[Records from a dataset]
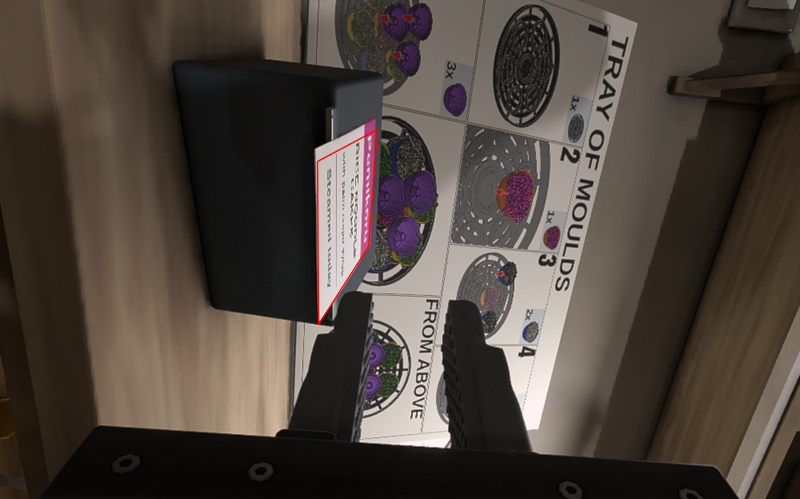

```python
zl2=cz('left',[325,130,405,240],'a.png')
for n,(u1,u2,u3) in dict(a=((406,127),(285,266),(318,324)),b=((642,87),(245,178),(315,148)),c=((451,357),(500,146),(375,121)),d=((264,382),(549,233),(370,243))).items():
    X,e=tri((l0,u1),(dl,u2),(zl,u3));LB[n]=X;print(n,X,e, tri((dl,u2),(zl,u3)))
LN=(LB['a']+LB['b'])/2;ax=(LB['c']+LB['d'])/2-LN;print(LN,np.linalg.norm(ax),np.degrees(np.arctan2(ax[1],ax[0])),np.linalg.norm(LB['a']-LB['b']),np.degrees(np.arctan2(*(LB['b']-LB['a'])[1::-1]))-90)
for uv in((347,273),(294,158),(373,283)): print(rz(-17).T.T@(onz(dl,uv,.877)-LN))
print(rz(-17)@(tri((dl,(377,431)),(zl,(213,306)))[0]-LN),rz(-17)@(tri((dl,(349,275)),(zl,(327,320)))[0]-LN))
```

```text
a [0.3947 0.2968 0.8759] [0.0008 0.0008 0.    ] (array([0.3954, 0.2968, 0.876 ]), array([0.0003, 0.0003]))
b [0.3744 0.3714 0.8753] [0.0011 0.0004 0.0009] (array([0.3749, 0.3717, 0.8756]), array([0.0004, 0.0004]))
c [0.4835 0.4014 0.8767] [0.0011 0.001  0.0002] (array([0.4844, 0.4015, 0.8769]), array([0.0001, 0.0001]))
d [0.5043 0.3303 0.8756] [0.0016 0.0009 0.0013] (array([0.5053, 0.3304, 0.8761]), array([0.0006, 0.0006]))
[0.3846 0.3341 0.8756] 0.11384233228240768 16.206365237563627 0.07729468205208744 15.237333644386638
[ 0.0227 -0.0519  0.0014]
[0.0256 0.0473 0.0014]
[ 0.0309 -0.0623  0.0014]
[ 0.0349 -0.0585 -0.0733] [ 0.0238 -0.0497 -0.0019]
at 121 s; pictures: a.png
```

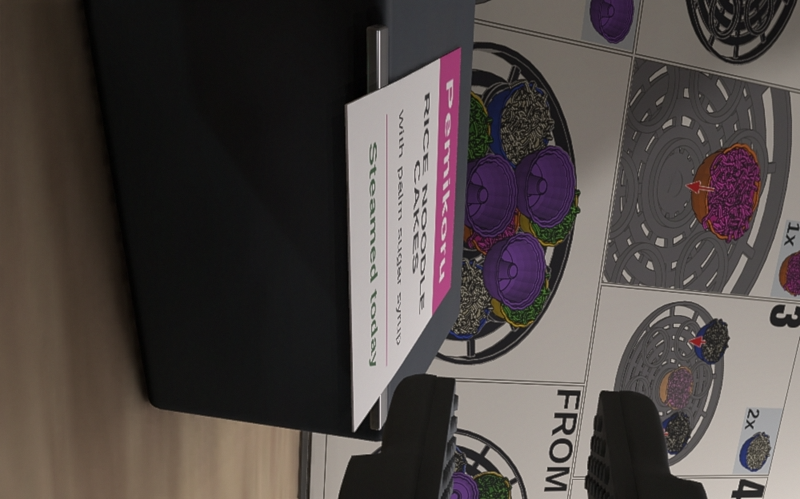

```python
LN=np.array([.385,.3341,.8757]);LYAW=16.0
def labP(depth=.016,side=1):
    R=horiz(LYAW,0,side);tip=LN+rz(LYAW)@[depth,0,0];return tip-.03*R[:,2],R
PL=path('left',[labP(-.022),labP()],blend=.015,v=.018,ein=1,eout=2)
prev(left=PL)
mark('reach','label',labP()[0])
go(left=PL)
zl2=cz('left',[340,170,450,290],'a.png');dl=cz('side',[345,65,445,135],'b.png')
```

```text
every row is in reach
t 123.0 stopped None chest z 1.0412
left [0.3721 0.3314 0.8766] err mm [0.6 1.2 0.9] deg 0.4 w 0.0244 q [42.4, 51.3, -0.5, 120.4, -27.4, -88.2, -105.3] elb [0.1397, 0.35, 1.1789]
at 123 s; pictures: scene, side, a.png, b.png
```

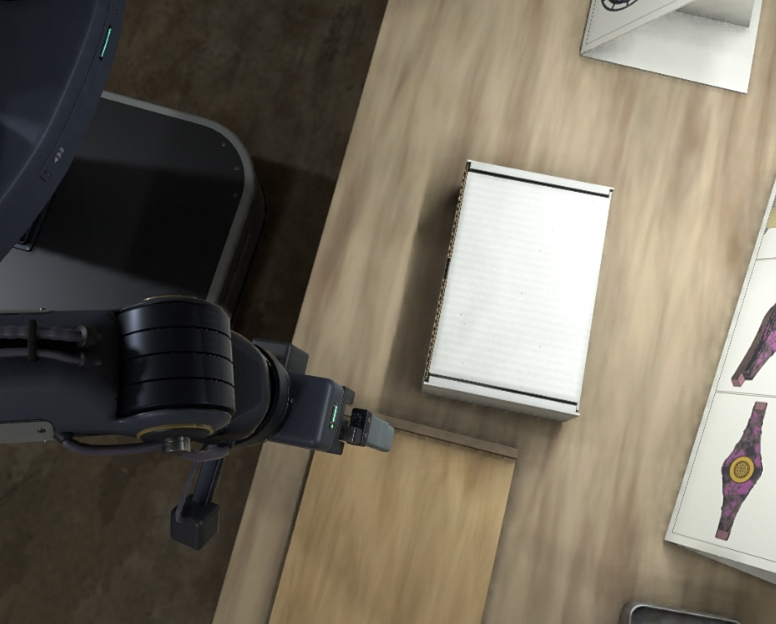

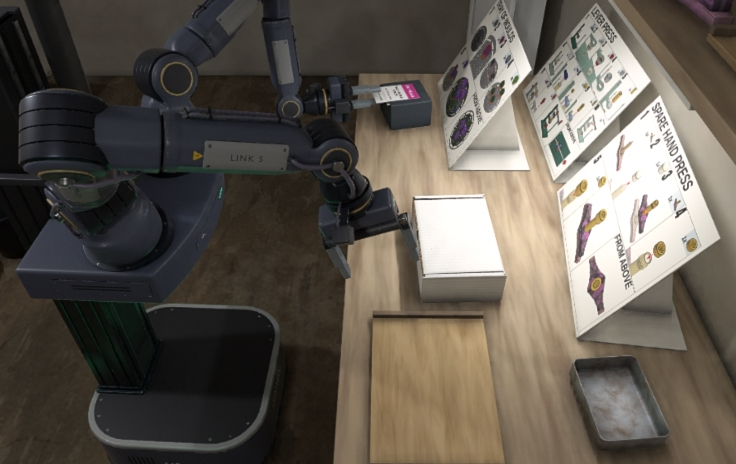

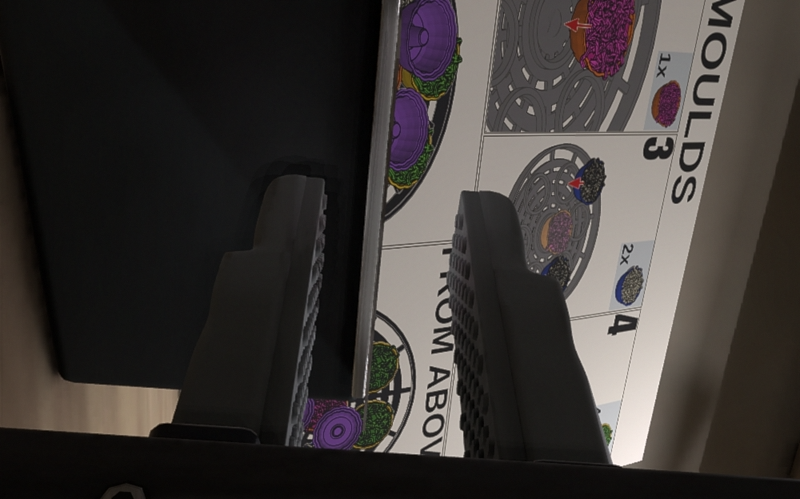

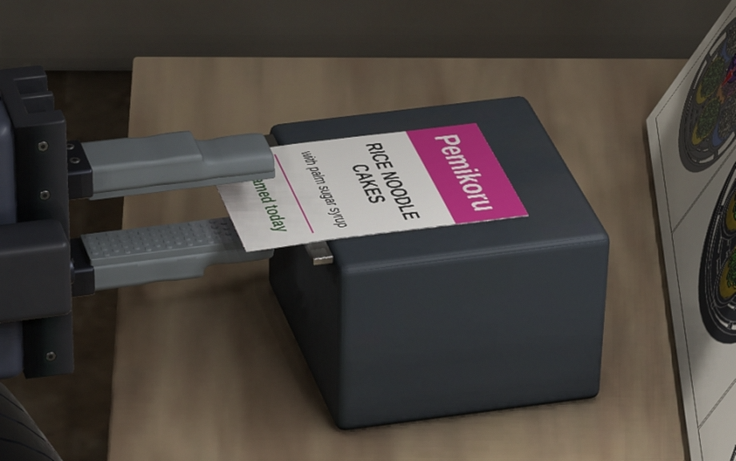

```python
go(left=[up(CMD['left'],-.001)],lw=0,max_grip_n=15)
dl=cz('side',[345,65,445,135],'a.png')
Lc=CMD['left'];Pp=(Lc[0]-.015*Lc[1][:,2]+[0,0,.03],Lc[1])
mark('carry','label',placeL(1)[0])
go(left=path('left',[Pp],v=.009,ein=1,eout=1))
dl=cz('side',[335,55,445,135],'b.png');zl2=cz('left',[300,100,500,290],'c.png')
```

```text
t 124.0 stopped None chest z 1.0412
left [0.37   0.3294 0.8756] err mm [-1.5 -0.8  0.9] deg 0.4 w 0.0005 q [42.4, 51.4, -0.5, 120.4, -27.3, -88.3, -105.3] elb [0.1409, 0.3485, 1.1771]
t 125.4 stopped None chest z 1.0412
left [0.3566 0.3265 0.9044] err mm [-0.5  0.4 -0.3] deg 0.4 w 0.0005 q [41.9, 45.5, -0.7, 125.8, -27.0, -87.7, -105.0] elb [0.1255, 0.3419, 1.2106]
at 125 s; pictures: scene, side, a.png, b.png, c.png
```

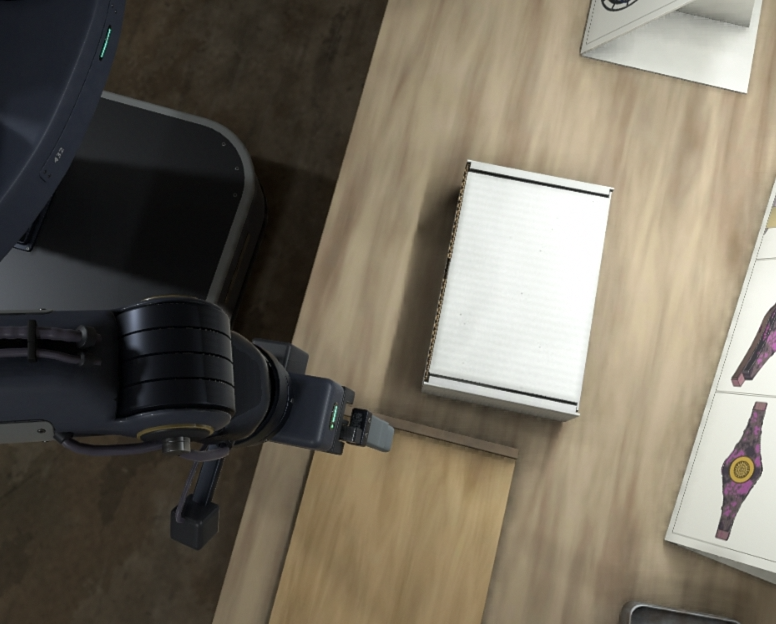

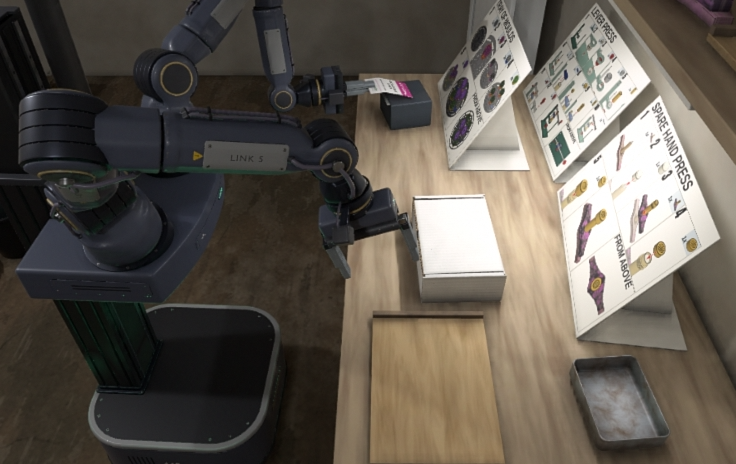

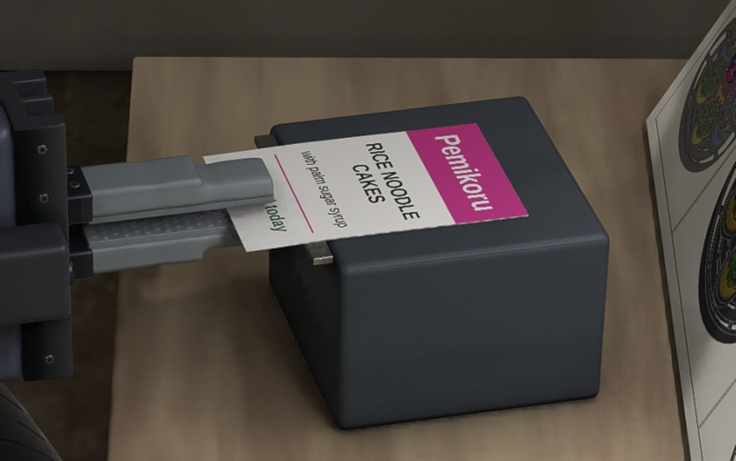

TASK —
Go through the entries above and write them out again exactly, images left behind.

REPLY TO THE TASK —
```python
zl2=cz('left',[325,130,405,240],'a.png')
for n,(u1,u2,u3) in dict(a=((406,127),(285,266),(318,324)),b=((642,87),(245,178),(315,148)),c=((451,357),(500,146),(375,121)),d=((264,382),(549,233),(370,243))).items():
    X,e=tri((l0,u1),(dl,u2),(zl,u3));LB[n]=X;print(n,X,e, tri((dl,u2),(zl,u3)))
LN=(LB['a']+LB['b'])/2;ax=(LB['c']+LB['d'])/2-LN;print(LN,np.linalg.norm(ax),np.degrees(np.arctan2(ax[1],ax[0])),np.linalg.norm(LB['a']-LB['b']),np.degrees(np.arctan2(*(LB['b']-LB['a'])[1::-1]))-90)
for uv in((347,273),(294,158),(373,283)): print(rz(-17).T.T@(onz(dl,uv,.877)-LN))
print(rz(-17)@(tri((dl,(377,431)),(zl,(213,306)))[0]-LN),rz(-17)@(tri((dl,(349,275)),(zl,(327,320)))[0]-LN))
```

```text
a [0.3947 0.2968 0.8759] [0.0008 0.0008 0.    ] (array([0.3954, 0.2968, 0.876 ]), array([0.0003, 0.0003]))
b [0.3744 0.3714 0.8753] [0.0011 0.0004 0.0009] (array([0.3749, 0.3717, 0.8756]), array([0.0004, 0.0004]))
c [0.4835 0.4014 0.8767] [0.0011 0.001  0.0002] (array([0.4844, 0.4015, 0.8769]), array([0.0001, 0.0001]))
d [0.5043 0.3303 0.8756] [0.0016 0.0009 0.0013] (array([0.5053, 0.3304, 0.8761]), array([0.0006, 0.0006]))
[0.3846 0.3341 0.8756] 0.11384233228240768 16.206365237563627 0.07729468205208744 15.237333644386638
[ 0.0227 -0.0519  0.0014]
[0.0256 0.0473 0.0014]
[ 0.0309 -0.0623  0.0014]
[ 0.0349 -0.0585 -0.0733] [ 0.0238 -0.0497 -0.0019]
at 121 s; pictures: a.png
```


```python
LN=np.array([.385,.3341,.8757]);LYAW=16.0
def labP(depth=.016,side=1):
    R=horiz(LYAW,0,side);tip=LN+rz(LYAW)@[depth,0,0];return tip-.03*R[:,2],R
PL=path('left',[labP(-.022),labP()],blend=.015,v=.018,ein=1,eout=2)
prev(left=PL)
mark('reach','label',labP()[0])
go(left=PL)
zl2=cz('left',[340,170,450,290],'a.png');dl=cz('side',[345,65,445,135],'b.png')
```

```text
every row is in reach
t 123.0 stopped None chest z 1.0412
left [0.3721 0.3314 0.8766] err mm [0.6 1.2 0.9] deg 0.4 w 0.0244 q [42.4, 51.3, -0.5, 120.4, -27.4, -88.2, -105.3] elb [0.1397, 0.35, 1.1789]
at 123 s; pictures: scene, side, a.png, b.png
```





```python
go(left=[up(CMD['left'],-.001)],lw=0,max_grip_n=15)
dl=cz('side',[345,65,445,135],'a.png')
Lc=CMD['left'];Pp=(Lc[0]-.015*Lc[1][:,2]+[0,0,.03],Lc[1])
mark('carry','label',placeL(1)[0])
go(left=path('left',[Pp],v=.009,ein=1,eout=1))
dl=cz('side',[335,55,445,135],'b.png');zl2=cz('left',[300,100,500,290],'c.png')
```

```text
t 124.0 stopped None chest z 1.0412
left [0.37   0.3294 0.8756] err mm [-1.5 -0.8  0.9] deg 0.4 w 0.0005 q [42.4, 51.4, -0.5, 120.4, -27.3, -88.3, -105.3] elb [0.1409, 0.3485, 1.1771]
t 125.4 stopped None chest z 1.0412
left [0.3566 0.3265 0.9044] err mm [-0.5  0.4 -0.3] deg 0.4 w 0.0005 q [41.9, 45.5, -0.7, 125.8, -27.0, -87.7, -105.0] elb [0.1255, 0.3419, 1.2106]
at 125 s; pictures: scene, side, a.png, b.png, c.png
```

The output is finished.